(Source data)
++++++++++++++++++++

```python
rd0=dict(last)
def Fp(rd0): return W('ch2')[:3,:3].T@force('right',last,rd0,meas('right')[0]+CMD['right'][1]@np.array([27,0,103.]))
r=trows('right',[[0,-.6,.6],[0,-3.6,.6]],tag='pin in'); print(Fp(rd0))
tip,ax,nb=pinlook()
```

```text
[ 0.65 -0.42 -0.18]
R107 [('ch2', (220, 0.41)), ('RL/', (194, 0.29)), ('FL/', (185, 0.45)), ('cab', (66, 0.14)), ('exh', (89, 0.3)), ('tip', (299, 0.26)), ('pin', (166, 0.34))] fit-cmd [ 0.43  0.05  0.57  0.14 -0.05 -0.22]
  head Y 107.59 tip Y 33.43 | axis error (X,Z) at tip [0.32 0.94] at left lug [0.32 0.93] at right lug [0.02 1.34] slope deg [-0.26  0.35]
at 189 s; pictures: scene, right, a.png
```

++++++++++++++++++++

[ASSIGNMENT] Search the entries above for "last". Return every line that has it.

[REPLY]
rd0=dict(last)
def Fp(rd0): return W('ch2')[:3,:3].T@force('right',last,rd0,meas('right')[0]+CMD['right'][1]@np.array([27,0,103.]))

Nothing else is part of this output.